Update: The patient was sent up to the GI floor, and did eventually get his colonoscopy. I have no idea what they found.

4 comments:

Anonymous said...

I am really proud of you! The nurse is right; you came back. You cared more about getting the insufferable patient clean and taken care of than you own response.

Don't get too detached from everything, you need to be able to respond to things. I haven't had the pleasure of experiencing that (yet...) but I hope I can handle it the way you did!

Joy@WDDCH said...

I probably would've thrown up myself! I can't imagine how horrible it is to deal with a noncompliant patient and I hope I remember that next time *I* am a patient at a hospital!

Life on Pause said...

I'm glad you responded to that.
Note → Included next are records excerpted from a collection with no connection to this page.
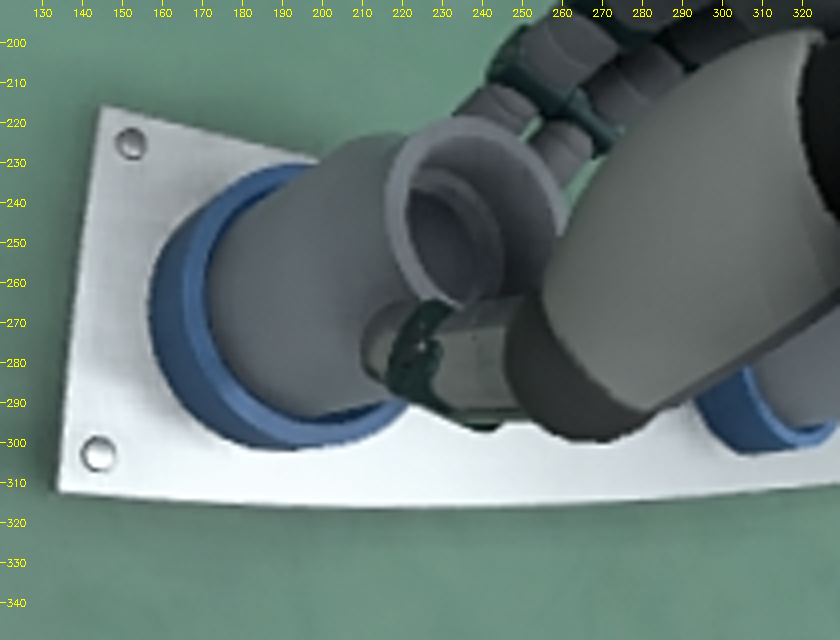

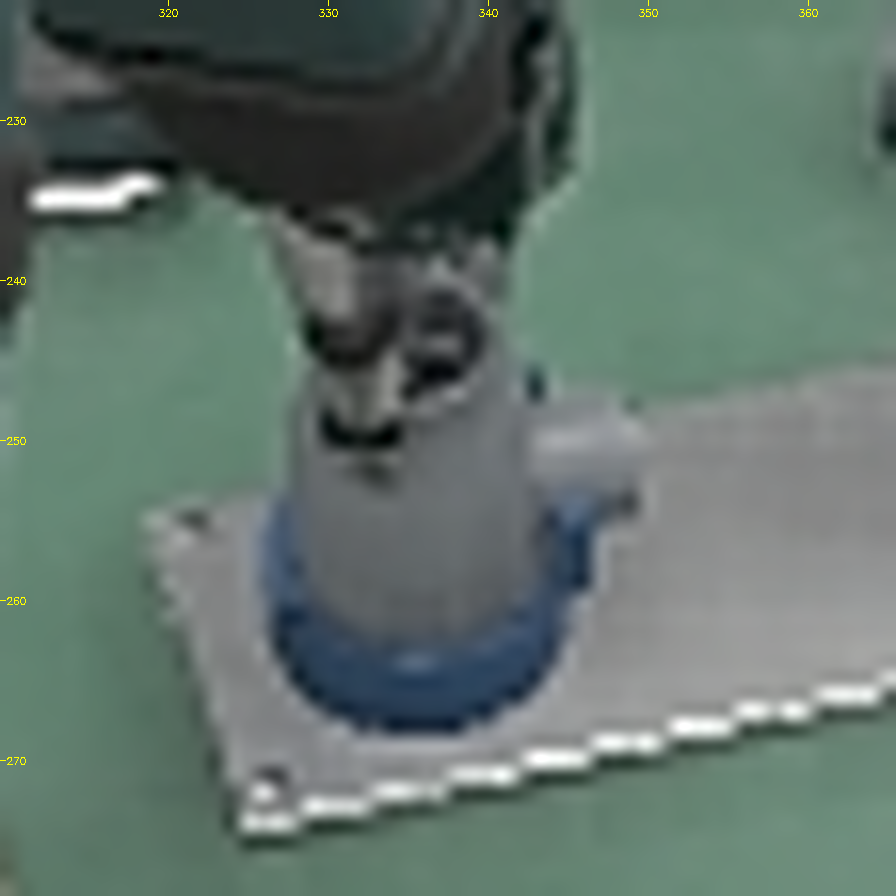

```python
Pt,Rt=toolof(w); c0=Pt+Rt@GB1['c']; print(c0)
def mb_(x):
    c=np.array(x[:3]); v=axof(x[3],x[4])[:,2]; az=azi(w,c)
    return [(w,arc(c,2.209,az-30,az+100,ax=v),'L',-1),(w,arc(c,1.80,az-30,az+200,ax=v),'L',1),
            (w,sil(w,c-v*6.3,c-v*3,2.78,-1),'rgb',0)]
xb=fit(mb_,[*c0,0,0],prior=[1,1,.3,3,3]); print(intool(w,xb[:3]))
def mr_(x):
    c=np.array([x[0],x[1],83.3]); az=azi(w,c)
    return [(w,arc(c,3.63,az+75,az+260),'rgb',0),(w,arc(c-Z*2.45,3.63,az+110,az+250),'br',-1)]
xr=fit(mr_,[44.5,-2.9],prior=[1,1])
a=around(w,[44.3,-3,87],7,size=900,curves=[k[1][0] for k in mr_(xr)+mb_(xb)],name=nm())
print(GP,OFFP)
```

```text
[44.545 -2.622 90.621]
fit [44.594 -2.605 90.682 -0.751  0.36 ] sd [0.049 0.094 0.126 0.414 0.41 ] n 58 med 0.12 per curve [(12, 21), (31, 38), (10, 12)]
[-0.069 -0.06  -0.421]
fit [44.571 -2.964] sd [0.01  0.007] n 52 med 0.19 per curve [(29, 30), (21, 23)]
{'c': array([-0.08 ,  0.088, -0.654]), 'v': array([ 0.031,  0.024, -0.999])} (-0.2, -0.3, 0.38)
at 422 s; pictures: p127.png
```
I've had nurses before that seemed so...uncaring. I wasn't able to get out of the bed because I was having such bad frequent attacks, and I was embarrassed about having to use a bed pan, and instead of trying to help me be more comfortable with it, she took the pan and told me that if I was too much of a baby to use it I would have to use a diaper.

So again, I'm glad that that incident made you respond. It shows you care. And it shows your human. And I'm proud of you for going back in.

~Bri

WardBunny said...

Woo you made it out the other side!
Everyone loses it sometimes. Glad you went in.